One of the enduring mysteries of autoimmunity is the identity of the specific proteins targeted by autoimmune T cells. Delong et al. used mass spectrometry to elucidate the peptide targets of autoimmune T cells isolated from a mouse model of type 1 diabetes. T cells targeted hybrid peptides formed by the covalent linking of a peptide derived from pro-insulin to other peptides derived from proteins found in pancreatic beta cells. T cells isolated from the pancreatic islets of two individuals with type 1 diabetes also recognized such hybrid peptides, suggesting that they may play an important role in driving disease.

Science, this issue p. 711


T cell–mediated destruction of insulin-producing β cells in the pancreas causes type 1 diabetes (T1D).

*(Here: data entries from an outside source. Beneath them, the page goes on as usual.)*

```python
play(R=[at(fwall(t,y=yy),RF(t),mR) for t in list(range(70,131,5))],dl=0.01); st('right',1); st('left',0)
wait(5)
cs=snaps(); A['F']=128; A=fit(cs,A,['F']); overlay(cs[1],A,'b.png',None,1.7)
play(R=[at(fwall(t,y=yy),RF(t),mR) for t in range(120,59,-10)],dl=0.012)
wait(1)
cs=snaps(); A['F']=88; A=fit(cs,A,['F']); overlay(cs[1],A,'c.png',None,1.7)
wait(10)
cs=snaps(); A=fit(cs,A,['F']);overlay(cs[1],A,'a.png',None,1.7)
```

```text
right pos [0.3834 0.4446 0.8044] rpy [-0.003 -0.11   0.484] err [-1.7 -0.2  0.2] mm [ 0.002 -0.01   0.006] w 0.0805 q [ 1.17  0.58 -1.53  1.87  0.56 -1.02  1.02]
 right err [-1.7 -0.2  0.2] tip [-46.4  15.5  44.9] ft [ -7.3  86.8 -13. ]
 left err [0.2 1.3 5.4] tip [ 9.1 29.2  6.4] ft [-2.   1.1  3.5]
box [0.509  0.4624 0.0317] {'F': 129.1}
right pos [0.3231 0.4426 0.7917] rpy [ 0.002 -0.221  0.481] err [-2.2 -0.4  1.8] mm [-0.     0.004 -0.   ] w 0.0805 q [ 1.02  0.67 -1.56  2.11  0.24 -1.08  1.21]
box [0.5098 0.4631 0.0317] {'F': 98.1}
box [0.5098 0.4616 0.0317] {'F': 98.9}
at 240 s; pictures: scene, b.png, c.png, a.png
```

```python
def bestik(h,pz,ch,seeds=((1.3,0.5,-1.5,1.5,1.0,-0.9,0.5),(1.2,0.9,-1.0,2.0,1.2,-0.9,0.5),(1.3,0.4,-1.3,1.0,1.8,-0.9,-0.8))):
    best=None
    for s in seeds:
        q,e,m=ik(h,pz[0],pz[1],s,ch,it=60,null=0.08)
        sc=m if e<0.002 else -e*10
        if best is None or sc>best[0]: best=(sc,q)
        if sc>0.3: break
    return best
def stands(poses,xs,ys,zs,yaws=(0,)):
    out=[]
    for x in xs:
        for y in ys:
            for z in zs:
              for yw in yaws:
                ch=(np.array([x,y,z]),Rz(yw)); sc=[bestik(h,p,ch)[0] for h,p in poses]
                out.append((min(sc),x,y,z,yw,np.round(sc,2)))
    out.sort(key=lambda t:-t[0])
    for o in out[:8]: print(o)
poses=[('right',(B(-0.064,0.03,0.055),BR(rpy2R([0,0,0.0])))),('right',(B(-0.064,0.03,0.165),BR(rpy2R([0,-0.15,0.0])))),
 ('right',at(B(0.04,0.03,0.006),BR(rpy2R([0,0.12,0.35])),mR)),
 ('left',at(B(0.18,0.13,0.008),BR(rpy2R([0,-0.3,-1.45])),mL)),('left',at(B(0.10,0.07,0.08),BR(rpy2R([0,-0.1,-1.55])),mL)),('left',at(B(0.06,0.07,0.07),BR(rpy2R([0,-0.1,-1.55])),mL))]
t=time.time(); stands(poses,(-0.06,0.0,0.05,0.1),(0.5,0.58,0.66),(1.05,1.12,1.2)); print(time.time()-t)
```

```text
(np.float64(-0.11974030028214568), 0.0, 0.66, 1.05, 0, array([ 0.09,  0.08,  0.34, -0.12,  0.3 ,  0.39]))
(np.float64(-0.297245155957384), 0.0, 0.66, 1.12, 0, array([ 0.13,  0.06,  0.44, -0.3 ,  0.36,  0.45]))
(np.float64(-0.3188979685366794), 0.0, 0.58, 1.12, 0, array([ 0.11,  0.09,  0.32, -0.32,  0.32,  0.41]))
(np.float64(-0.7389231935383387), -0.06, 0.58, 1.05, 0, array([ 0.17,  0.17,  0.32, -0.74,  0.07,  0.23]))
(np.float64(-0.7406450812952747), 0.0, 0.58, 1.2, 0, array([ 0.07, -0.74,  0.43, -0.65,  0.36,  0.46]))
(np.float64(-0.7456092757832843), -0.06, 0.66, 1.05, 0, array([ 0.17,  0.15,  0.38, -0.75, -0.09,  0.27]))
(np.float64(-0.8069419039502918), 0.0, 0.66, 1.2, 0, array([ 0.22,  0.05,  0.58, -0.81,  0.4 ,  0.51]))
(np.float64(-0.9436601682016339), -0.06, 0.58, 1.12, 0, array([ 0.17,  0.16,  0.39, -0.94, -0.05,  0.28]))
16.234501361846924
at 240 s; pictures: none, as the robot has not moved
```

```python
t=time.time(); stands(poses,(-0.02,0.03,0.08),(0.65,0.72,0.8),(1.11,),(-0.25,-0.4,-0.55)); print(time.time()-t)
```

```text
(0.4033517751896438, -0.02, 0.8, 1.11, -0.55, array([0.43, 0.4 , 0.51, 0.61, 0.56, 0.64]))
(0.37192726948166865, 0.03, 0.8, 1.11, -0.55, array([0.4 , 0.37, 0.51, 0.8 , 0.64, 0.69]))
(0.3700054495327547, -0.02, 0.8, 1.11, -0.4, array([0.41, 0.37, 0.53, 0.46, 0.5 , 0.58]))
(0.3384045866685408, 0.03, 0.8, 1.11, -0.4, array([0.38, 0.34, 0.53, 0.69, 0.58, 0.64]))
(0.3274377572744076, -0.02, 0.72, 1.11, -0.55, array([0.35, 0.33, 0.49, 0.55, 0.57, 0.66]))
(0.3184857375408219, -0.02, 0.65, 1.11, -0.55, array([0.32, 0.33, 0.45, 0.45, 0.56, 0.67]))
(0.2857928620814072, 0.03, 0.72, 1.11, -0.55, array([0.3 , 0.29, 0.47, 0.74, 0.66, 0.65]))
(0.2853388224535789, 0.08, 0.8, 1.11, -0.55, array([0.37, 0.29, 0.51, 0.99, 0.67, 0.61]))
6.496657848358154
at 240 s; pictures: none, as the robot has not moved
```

CD4 T cell responses play a central role in β cell destruction, but the identity of the epitopes recognized by pathogenic CD4 T cells remains unknown. We found that diabetes-inducing CD4 T cell clones isolated from nonobese diabetic mice recognize epitopes formed by covalent cross-linking of proinsulin peptides to other peptides present in β cell secretory granules. These hybrid insulin peptides (HIPs) are antigenic for CD4 T cells and can be detected by mass spectrometry in β cells. CD4 T cells from the residual pancreatic islets of two organ donors who had T1D also recognize HIPs. Autoreactive T cells targeting hybrid peptides may explain how immune tolerance is broken in T1D.